Introducing Neville – the Duck

No, not Nev – Neville!

Neville is now reputed to have many thousands of followers. He’s the latest West Walyalup, Rottnest Island selfie celebrity.

Forget Roger, think Neville.

On an island with over 10,000 quokkas, you might think Neville is a cute quokka, but no, Neville is a duck.

Neville is a wild Australian shelduck, also known as an Australian mountain duck or guraga in Noongar.

These ducks are very common on Rotto. You’ll find them all over the island and especially around the salt lakes where they breed and feed on brine shrimp.

The pic that started it all. Posted during January 2024. Now the cover photo for Rottnest Island Community Page on Facebook Groups

In January this year, a duck (now known as Neville) landed on a boat moored near Rottnest Island and peered through a hatch at the humans below. Someone on board took his picture and posted it on social media. Then Neville and Neville look-a-likes began appearing on the Rottnest Island Community Facebook page and the Rottnest Island Accommodation Swap page and, of course Instagram, and maybe even Threads.

Neville is a very inquisitive and friendly duck; he visits boats, accommodation, and even interacts with beach goers.

It now seems he is also a magician and appears in several places at the same time.

One theory is that Neville was hand-reared by a family on the island. It is, of course, entirely possible that there are several friendly shelducks on the island that are mistaken for Neville and possibly harassed by over enthusiastic Instagrammers seeking selfie shots with him.

Shelducks mate for life; I have no idea of Neville’s age or if he has a significant other. Local artist Pip Phelps is planning a series of paintings dedicated to Neville who has now been hilariously named the unofficial Chairman of Rottnest Island.

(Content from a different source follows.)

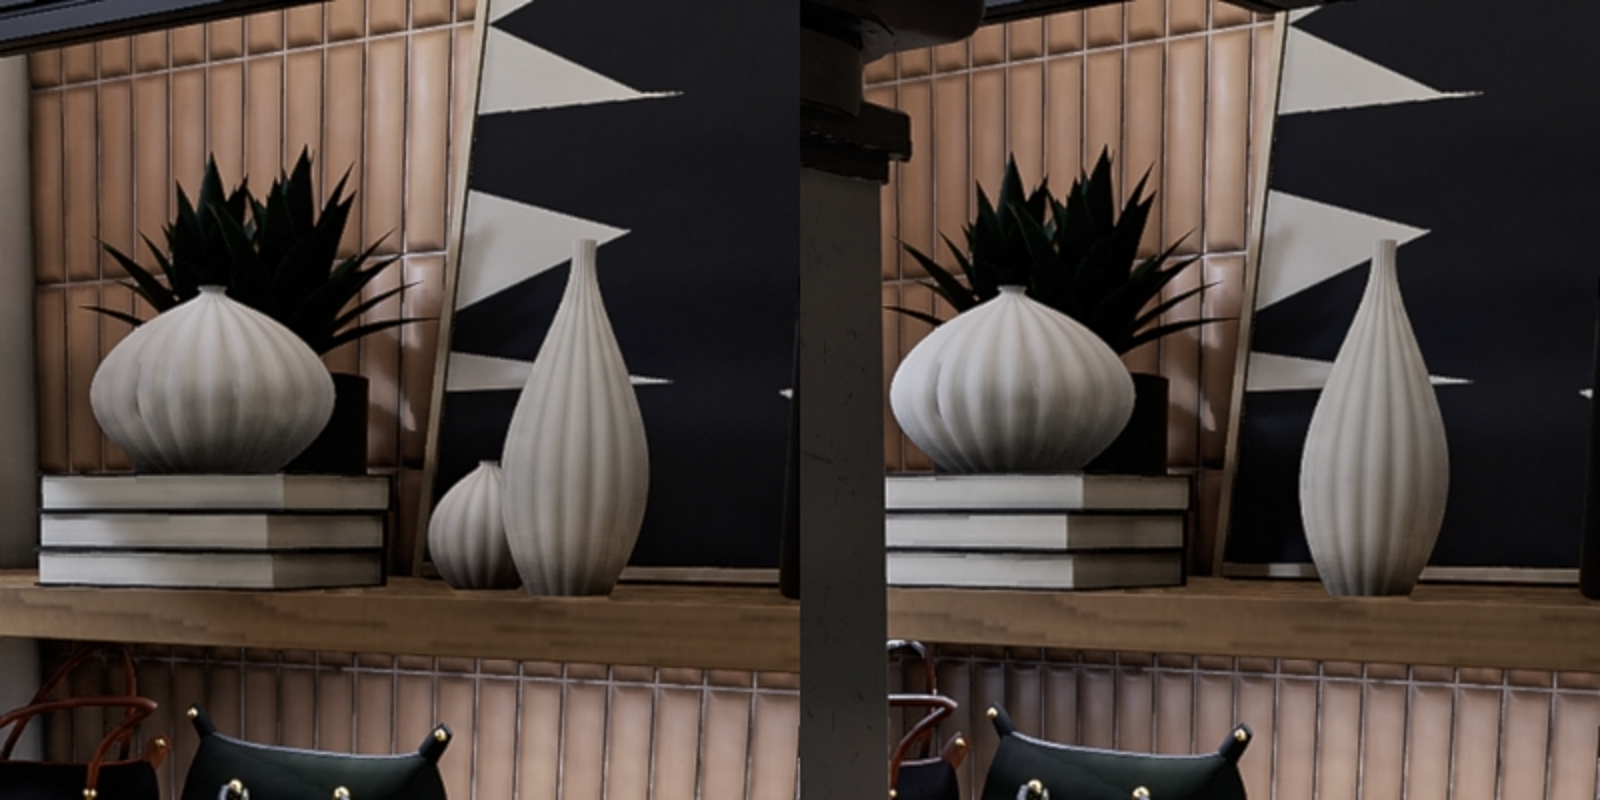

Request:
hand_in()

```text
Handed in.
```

It’s worth remembering that these ducks are wild animals and shouldn’t be fed human food or given water; they have salt glands (inbuilt desalinators) connected to their bills, which allows them to drink salt water. Shelducks eat green grass, algae, insects and mollusks. Feeding them encourages them to beg and makes them reliant on humans. Look what has happened with seagulls, ravens and quokkas begging for food on the island – we don’t need shelducks joining the fray.

There have been other celebrity birds on the island. 10-year-old Pete the Peacock, aka Henry, was the sole remaining peacock on Rottnest Island. He used to strut his stuff around the settlement but crowed for the last time in 2022 when the island reverted back to an all native A-Class Reserve. Watch out Neville!

Remember, it is illegal to feed wildlife on the Rottnest Island. Rangers can issue fines up to $10,000 for interfering with (including feeding) wildlife. The Department of Biodiversity, Conservation and Attractions (DBCA) Parks and Wildlife Service have always urged people to refrain from feeding native animals.

That aside, people are fascinated with wild animals in suburbia; last week our John McGlue wrote a wonderful article, Fox on the Run, about a fox at Leighton Beach who plays with humans.

Recently, Flaco, New York City’s beloved owl died after crashing into a building. He had escaped last year from his enclosure at Central Park Zoo and had become quite a celebrity around Central Park.

Fremantle Shipping News wish Neville a long and happy duck-life – shelducks can live to be 19!